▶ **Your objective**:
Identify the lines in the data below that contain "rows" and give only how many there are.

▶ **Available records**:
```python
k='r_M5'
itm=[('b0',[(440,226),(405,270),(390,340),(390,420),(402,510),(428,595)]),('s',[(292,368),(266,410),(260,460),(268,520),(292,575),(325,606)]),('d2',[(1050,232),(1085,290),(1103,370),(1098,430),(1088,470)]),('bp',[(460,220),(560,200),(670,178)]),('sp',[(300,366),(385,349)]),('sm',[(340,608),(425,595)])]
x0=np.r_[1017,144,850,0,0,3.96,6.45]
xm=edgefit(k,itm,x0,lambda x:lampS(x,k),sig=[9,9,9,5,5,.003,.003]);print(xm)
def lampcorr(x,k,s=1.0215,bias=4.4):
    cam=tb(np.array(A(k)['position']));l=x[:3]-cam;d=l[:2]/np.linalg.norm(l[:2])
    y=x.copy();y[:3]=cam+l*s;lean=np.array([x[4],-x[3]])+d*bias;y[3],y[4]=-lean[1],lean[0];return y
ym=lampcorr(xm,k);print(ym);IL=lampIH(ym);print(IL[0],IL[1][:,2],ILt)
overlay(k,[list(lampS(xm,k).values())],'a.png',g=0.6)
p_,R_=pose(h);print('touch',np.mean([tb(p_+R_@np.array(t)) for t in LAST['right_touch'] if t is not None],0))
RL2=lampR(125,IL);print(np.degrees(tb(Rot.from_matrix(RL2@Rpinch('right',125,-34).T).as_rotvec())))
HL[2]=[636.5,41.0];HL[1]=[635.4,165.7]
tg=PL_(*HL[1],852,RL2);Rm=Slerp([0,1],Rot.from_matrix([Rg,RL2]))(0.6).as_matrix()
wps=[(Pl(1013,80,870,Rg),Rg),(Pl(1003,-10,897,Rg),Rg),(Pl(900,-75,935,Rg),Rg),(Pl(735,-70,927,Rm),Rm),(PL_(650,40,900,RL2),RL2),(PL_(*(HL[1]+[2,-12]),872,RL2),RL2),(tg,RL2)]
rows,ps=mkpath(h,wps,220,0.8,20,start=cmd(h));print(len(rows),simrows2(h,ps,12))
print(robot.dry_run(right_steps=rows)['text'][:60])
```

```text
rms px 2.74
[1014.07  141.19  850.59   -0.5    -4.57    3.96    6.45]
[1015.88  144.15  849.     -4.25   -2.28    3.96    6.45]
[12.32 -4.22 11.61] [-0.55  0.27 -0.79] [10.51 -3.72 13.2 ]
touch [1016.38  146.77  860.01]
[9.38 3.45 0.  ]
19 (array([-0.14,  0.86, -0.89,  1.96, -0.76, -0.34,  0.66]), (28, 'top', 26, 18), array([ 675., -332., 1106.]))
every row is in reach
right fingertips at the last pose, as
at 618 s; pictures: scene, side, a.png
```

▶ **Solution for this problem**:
2